A weather and air quality monitoring station mounted on a pole overlooking a coastline at sunset, with mountains visible across the water and atmospheric haze in the distance.
Research area:Environmental ScienceEnvironmental EngineeringAir Quality Monitoring and Forecasting

What the study found

The study found that FuXi-Air, a multimodal machine-learning model, can forecast air quality at high speed and with high precision. The authors report that it completed 72-hour forecasts for six major air pollutants at hourly resolution across multiple monitoring sites in 25–30 seconds.
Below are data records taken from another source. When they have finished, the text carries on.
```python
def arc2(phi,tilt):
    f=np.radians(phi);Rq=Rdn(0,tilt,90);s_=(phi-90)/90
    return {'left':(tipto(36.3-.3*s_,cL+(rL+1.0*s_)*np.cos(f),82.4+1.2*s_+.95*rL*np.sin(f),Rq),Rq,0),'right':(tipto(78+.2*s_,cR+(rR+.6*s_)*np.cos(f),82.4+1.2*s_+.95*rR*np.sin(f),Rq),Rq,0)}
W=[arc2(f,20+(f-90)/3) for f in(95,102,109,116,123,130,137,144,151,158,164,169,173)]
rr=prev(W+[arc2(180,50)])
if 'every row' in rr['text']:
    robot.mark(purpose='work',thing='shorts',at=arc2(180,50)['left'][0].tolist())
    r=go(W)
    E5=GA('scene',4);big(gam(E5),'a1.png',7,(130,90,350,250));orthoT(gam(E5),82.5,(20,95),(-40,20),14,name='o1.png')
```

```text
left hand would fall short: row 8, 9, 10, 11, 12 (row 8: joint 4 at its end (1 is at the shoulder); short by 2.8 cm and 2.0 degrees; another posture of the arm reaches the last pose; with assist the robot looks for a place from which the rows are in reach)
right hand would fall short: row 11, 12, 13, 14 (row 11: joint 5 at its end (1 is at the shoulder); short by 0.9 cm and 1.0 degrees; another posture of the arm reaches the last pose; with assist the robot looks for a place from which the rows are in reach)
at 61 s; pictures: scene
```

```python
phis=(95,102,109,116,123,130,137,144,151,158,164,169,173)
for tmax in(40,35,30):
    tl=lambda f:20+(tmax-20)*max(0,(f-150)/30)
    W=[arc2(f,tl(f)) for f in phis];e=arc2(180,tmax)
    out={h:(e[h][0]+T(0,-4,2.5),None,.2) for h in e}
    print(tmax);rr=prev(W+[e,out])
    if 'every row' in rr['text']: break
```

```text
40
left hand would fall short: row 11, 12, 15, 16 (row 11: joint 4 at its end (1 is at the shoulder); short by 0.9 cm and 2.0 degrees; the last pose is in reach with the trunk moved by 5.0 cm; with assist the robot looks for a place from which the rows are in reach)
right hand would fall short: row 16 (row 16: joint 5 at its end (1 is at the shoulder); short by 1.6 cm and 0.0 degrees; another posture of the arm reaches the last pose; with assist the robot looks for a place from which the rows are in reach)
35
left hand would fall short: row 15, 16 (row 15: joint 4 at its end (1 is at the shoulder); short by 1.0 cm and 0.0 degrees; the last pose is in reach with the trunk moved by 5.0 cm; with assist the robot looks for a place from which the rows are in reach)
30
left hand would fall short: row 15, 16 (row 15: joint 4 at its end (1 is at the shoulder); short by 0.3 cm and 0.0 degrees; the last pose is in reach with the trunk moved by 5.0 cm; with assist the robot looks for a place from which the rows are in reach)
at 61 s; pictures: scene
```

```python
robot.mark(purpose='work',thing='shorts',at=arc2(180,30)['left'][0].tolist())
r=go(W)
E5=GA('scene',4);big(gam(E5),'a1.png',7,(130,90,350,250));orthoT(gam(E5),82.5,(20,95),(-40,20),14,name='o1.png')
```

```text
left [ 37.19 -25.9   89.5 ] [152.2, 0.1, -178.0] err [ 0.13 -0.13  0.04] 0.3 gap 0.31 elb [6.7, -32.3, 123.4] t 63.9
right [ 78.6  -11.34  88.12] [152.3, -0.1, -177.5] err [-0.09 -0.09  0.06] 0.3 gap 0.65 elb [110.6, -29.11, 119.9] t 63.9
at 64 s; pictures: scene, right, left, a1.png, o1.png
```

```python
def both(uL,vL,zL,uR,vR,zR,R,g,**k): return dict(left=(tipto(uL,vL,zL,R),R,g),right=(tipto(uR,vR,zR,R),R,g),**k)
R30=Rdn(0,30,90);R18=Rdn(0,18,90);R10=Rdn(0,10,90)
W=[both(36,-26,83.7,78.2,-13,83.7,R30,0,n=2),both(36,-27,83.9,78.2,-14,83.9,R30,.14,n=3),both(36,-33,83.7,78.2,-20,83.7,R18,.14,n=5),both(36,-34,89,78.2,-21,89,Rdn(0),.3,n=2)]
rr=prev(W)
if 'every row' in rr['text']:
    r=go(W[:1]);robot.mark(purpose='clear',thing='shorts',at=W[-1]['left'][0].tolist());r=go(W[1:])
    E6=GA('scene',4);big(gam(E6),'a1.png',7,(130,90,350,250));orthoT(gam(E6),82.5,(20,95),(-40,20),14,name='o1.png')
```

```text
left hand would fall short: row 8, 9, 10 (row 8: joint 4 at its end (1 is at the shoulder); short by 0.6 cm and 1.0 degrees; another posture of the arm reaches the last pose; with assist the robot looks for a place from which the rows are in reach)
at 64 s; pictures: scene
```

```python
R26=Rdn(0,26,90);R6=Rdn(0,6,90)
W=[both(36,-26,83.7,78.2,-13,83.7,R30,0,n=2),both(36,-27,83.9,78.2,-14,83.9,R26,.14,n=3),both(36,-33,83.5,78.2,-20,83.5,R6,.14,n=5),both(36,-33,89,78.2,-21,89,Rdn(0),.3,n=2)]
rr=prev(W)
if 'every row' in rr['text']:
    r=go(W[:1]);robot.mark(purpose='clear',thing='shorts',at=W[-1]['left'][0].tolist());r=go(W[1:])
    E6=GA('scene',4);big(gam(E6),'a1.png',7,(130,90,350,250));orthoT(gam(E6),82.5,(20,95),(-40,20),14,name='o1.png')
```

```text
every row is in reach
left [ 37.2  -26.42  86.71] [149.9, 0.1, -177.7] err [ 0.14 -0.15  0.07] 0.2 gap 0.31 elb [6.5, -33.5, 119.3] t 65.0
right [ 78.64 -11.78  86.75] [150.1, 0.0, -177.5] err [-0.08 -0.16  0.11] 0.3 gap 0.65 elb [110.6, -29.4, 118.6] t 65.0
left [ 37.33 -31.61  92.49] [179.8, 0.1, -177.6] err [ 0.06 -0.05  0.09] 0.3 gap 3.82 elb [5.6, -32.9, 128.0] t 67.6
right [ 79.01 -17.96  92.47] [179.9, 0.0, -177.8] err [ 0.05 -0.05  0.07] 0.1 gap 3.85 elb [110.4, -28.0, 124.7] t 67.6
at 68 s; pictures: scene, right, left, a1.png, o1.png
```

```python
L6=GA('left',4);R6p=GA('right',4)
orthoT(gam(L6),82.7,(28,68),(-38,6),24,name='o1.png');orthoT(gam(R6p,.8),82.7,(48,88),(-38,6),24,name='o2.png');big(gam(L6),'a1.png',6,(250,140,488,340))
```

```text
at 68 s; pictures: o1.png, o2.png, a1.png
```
Why the authors say this matters

The authors say this matters because air pollution is a major public health challenge worldwide and current numerical simulations and single-site machine-learning approaches have limitations. They conclude that FuXi-Air offers a scientific reference and a practical example for applying deep machine learning to rapid air pollution risk warning.

What the researchers tested

The researchers built FuXi-Air using multimodal data fusion, combining meteorological, emission, and observational data. They tested it for 72-hour air quality forecasting of six major air pollutants at hourly resolution across multiple monitoring sites.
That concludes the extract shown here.